Akan tetapi biarpun pengeroyoknya hanya tiga orang, namun ketiganya adalah ahli-ahli silat kelas tinggi yang memiliki ilmu kepandaian hebat. Swan Bu memang mewarisi kesaktian ayah bundanya, akan tetapi dia kurang pengalaman bertempur. Andaikata ayahnya berada disitu, tanpa turun tangan membantunya, hanya dengan nasihat-nasihat saja sudah pasti dia akan dapat menangkan pertandingan ini.

Karena kekurangan pengalaman inilah dia kekurangan taktik sehingga kurang dapat menangkap dengan cepat kelemahan-kelemahan lawan dan terlampau hati-hati menjaga diri sehingga biarpun pertahanannya rapat sekali, namun daya serangannya kurang kuat dan kurang berhasil.
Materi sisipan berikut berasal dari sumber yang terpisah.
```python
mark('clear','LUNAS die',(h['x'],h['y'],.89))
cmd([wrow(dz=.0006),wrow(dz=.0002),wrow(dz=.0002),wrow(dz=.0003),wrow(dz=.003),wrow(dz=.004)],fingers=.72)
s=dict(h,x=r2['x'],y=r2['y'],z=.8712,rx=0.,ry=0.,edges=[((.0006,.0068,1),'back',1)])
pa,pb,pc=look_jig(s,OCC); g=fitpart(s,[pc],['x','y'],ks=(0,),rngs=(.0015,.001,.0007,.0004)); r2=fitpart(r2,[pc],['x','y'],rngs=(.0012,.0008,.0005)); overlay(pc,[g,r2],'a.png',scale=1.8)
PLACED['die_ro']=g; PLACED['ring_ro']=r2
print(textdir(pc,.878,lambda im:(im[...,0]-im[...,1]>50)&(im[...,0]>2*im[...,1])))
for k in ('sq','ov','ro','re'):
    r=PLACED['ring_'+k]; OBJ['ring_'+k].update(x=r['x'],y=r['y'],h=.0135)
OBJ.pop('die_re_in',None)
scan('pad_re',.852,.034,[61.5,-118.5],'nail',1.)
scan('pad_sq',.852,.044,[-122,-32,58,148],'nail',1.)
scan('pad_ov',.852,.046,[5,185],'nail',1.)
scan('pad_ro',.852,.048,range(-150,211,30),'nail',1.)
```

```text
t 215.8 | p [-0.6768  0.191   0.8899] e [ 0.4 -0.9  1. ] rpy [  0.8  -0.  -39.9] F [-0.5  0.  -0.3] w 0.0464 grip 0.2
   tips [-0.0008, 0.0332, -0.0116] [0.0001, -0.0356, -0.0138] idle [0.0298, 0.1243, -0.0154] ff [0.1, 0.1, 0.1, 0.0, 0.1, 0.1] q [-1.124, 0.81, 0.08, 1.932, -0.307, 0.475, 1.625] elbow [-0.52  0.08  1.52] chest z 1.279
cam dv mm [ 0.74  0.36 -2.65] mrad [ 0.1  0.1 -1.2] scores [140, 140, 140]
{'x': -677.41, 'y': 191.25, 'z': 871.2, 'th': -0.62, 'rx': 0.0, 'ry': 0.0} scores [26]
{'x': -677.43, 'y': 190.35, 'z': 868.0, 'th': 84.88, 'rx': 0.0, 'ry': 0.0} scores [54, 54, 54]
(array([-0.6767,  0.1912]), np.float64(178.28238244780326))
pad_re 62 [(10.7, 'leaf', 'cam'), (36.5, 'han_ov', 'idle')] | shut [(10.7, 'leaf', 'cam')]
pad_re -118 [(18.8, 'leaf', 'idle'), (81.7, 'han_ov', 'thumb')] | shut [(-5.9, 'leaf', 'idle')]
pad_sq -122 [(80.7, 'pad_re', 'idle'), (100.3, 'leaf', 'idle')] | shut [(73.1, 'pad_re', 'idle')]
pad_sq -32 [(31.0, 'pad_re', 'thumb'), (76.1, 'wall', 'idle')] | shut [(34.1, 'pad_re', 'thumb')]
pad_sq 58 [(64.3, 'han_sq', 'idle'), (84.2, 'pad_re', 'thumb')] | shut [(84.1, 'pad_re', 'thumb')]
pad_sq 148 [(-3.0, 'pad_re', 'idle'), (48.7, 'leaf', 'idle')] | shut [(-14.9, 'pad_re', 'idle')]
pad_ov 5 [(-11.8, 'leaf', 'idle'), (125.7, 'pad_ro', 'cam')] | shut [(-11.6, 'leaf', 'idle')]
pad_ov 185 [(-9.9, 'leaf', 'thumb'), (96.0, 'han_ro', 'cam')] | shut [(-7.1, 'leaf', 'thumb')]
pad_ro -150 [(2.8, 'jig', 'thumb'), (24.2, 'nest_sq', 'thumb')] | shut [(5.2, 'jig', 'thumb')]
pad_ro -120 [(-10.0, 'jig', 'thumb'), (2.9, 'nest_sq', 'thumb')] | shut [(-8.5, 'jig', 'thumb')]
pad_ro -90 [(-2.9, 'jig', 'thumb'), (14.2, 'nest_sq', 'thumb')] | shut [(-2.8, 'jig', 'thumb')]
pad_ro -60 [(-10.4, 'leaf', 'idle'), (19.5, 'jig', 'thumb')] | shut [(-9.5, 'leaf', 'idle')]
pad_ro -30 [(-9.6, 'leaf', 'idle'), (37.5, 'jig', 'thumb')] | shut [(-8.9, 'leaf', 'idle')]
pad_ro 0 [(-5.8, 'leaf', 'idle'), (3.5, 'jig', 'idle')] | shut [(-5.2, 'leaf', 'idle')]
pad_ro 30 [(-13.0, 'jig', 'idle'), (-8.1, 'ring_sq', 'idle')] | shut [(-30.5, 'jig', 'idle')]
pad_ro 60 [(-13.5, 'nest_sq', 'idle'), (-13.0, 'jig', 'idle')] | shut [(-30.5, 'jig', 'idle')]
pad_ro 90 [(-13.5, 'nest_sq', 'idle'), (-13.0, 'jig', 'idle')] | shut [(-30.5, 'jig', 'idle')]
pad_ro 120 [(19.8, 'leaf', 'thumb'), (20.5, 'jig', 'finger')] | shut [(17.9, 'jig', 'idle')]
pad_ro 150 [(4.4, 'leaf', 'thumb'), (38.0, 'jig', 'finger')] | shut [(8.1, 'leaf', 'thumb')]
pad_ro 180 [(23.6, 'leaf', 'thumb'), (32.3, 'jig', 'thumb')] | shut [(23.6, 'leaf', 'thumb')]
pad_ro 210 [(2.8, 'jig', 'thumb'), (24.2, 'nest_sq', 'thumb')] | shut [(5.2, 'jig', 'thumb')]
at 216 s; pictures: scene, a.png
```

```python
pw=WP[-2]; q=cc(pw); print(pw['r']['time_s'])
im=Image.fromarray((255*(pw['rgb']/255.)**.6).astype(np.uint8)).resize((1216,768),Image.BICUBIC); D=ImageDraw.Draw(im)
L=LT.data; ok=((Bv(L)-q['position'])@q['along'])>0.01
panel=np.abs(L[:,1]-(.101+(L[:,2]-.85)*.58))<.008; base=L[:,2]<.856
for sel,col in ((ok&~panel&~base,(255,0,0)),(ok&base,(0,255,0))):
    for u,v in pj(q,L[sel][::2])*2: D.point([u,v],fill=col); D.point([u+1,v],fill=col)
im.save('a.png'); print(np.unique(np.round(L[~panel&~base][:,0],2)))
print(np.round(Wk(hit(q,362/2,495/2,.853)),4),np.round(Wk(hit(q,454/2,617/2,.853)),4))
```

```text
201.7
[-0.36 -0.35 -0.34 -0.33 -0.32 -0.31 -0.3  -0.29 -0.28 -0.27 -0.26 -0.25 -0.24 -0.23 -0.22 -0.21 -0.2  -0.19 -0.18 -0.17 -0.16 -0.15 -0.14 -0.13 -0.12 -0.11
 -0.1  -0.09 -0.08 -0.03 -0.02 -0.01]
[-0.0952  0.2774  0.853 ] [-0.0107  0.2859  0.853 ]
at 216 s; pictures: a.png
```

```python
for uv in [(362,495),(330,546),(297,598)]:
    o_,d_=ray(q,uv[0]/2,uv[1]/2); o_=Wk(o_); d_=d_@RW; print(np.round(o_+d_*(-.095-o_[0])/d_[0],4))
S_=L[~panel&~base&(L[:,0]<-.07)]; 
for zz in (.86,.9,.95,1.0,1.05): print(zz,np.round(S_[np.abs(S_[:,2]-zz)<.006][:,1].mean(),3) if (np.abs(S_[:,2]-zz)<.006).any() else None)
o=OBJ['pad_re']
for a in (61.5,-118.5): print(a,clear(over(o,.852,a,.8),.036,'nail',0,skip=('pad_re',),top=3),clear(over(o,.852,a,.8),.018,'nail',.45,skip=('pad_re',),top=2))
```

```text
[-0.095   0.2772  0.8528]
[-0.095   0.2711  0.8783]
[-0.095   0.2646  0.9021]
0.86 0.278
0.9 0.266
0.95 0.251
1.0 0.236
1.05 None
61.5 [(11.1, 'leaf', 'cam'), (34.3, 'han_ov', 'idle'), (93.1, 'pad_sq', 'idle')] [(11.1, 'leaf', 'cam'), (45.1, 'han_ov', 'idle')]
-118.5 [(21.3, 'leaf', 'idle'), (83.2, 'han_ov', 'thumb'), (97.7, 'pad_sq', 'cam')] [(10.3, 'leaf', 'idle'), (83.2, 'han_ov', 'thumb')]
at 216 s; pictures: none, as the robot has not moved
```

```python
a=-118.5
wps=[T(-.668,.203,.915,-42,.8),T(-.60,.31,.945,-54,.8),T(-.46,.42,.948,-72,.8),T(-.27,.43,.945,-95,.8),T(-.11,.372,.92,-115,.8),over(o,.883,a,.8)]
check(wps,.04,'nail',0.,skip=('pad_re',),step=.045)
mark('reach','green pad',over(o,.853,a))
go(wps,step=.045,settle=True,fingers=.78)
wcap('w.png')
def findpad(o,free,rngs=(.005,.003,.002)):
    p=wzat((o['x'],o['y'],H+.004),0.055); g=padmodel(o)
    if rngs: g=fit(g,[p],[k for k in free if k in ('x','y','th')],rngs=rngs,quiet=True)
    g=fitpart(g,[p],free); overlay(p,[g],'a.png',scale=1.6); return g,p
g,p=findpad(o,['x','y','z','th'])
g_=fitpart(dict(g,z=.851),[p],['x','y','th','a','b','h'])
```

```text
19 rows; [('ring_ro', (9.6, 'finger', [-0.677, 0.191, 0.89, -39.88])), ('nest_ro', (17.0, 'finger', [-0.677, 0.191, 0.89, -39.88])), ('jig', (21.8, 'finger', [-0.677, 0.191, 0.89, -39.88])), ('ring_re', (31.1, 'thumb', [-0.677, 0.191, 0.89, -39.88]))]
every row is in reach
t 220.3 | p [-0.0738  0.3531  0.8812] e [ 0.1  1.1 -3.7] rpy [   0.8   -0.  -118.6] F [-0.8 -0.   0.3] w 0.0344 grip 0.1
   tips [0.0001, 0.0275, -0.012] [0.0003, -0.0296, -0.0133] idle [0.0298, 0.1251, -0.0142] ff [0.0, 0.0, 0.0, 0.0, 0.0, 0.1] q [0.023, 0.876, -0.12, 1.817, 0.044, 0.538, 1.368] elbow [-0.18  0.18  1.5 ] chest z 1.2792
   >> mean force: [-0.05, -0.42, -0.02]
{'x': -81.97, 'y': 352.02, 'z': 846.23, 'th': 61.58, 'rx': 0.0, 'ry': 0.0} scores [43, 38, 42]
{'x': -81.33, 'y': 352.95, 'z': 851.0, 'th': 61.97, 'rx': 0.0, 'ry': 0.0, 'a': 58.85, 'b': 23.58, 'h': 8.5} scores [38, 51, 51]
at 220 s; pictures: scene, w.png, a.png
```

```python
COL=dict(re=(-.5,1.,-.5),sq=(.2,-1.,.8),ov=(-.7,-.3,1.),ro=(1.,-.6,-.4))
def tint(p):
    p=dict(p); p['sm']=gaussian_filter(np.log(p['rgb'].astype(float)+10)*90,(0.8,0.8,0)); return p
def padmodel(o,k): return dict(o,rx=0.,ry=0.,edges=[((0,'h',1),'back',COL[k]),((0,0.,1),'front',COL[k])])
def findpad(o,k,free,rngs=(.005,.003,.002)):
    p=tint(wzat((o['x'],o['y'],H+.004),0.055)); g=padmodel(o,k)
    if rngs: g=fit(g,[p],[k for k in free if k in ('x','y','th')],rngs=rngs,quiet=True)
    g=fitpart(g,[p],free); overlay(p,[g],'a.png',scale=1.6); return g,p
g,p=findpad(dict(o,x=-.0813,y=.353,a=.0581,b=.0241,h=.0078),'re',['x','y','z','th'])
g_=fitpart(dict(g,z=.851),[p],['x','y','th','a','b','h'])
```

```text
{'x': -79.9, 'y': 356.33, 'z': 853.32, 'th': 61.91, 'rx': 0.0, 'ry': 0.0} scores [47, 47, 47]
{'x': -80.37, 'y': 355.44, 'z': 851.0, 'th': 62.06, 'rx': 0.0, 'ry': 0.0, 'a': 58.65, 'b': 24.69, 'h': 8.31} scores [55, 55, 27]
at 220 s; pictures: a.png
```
Apalagi ketika dengan sudut matanya dia dapat melihat betapa Lee Si telah terdesak hebat oleh sinar hitam pedang Siu Bi, hatinya menjadi gelisah sekali.

Pada saat itu terdengar suara ketawa aneh dan muncullah dua orang kakek, yang seorang tinggi jangkung yang seorang lagi pendek.

“Heh-heh-heh, sudah ada pesta keramaian disini!” kata si jangkung dengan suaranya yang aneh dan asing.

“Suheng!!”

Ang-hwa Nio-nio berseru girang sekali ketika mengenal kakek tinggi jangkung itu, yang bukan lain orang adalah Maharsi pendeta dari barat. Adapun si pendek itu. adalah Bo Wi Sian Jin!

“Bantulah kami menangkap dua bocah setan ini!”.

“Heh-heh-heh, Sianjin. Ini Sumoi (Adik Seperguruan). Kau tangkaplah yang betina, biar aku tangkap yang jantan!”

Setelah berkata demikian, Maharsi melangkah panjang ke dalam pertempuran, tangannya mencengkeram dan kagetlah Swan Bu ketika tiba-tiba ada angin keras menyambar dari atas dan tahu-tahu lengan yang panjang itu mengancamnya. Cepat pedangnya dikibaskan keatas untuk membuat buntung lengan itu.

“Wah, boleh juga!”

Maharsi memuji. Perlu diketahui bahwa Ilmu Silat Pai-san-jiu dari pendeta barat yang tinggi ini, seperti juga Ilmu Katak Sakti dari Bo Wi Sianjin, merupakan ilmu pukulan sakti yang mengandung sinkang tingkat tinggi sehingga pukulan-pukulan dari kedua ilmu silat ini tidak perlu menyentuh tubuh lawan, dari Jauh saja sudah cukup kuat untuk merobohkan lawan yang biasa. Akan tetapi pemuda itu bukan saja tidak terpengaruh banyak oleh sambaran hawa pukulannya, malah masih dapat membabat dengan pedangnya yang cukup berbahaya. Karena inilah Maharsi memuji.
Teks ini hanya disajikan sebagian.